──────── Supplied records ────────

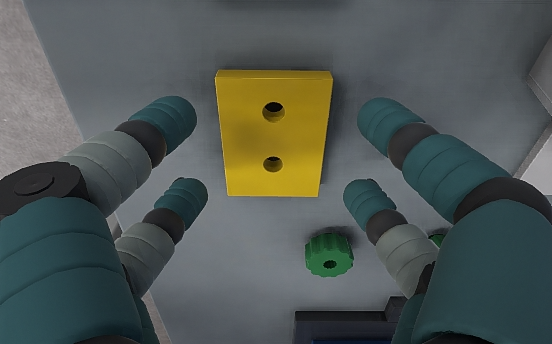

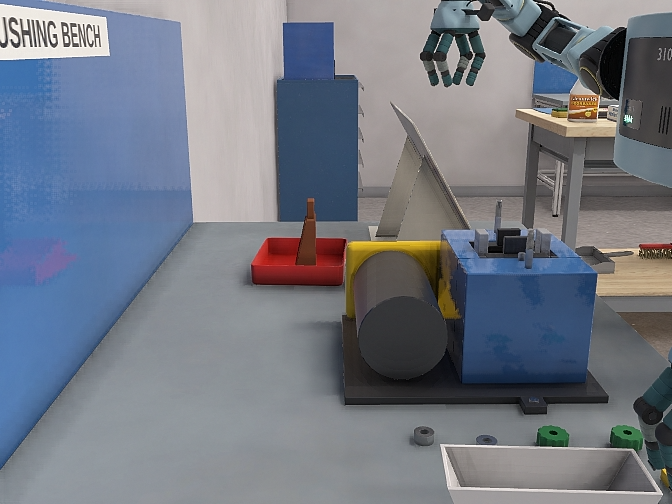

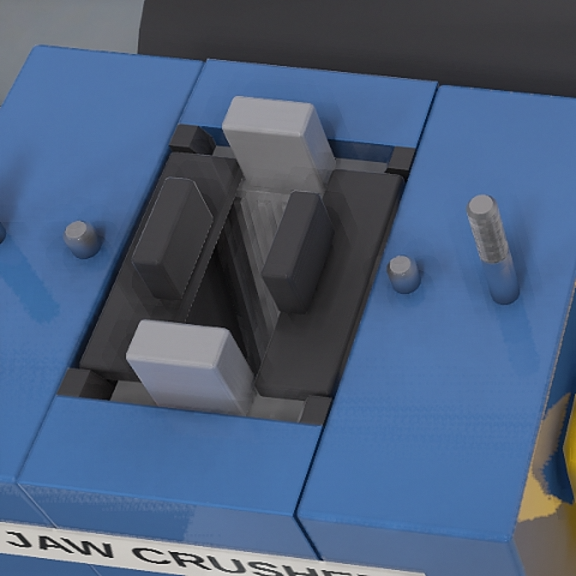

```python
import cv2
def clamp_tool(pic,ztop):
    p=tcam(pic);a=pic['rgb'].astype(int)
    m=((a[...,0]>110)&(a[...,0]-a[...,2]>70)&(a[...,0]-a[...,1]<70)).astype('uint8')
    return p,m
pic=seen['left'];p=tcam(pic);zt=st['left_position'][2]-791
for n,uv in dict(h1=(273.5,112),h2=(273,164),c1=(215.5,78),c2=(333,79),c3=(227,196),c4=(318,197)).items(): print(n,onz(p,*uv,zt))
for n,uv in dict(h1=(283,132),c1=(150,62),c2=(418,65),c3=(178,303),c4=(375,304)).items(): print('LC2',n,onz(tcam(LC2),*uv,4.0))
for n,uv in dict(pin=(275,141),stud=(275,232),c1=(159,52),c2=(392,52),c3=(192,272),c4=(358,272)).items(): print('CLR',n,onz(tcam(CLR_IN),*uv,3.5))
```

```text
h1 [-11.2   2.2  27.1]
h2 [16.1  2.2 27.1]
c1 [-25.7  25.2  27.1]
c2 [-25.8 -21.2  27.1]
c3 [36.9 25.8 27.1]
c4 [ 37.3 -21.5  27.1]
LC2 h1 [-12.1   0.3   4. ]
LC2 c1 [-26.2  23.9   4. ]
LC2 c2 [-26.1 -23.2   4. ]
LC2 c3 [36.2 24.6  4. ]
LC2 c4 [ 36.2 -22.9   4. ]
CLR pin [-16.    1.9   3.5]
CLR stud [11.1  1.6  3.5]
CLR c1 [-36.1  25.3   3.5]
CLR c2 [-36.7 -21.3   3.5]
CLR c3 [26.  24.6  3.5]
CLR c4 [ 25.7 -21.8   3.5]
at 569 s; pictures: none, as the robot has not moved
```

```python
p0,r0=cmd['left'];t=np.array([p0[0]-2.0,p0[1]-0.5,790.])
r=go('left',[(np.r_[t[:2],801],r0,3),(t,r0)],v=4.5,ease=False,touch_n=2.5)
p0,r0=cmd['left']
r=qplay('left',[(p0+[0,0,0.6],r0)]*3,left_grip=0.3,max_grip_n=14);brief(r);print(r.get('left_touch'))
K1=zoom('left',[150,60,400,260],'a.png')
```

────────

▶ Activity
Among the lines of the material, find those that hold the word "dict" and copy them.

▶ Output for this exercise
for n,uv in dict(h1=(273.5,112),h2=(273,164),c1=(215.5,78),c2=(333,79),c3=(227,196),c4=(318,197)).items(): print(n,onz(p,*uv,zt))
for n,uv in dict(h1=(283,132),c1=(150,62),c2=(418,65),c3=(178,303),c4=(375,304)).items(): print('LC2',n,onz(tcam(LC2),*uv,4.0))
for n,uv in dict(pin=(275,141),stud=(275,232),c1=(159,52),c2=(392,52),c3=(192,272),c4=(358,272)).items(): print('CLR',n,onz(tcam(CLR_IN),*uv,3.5))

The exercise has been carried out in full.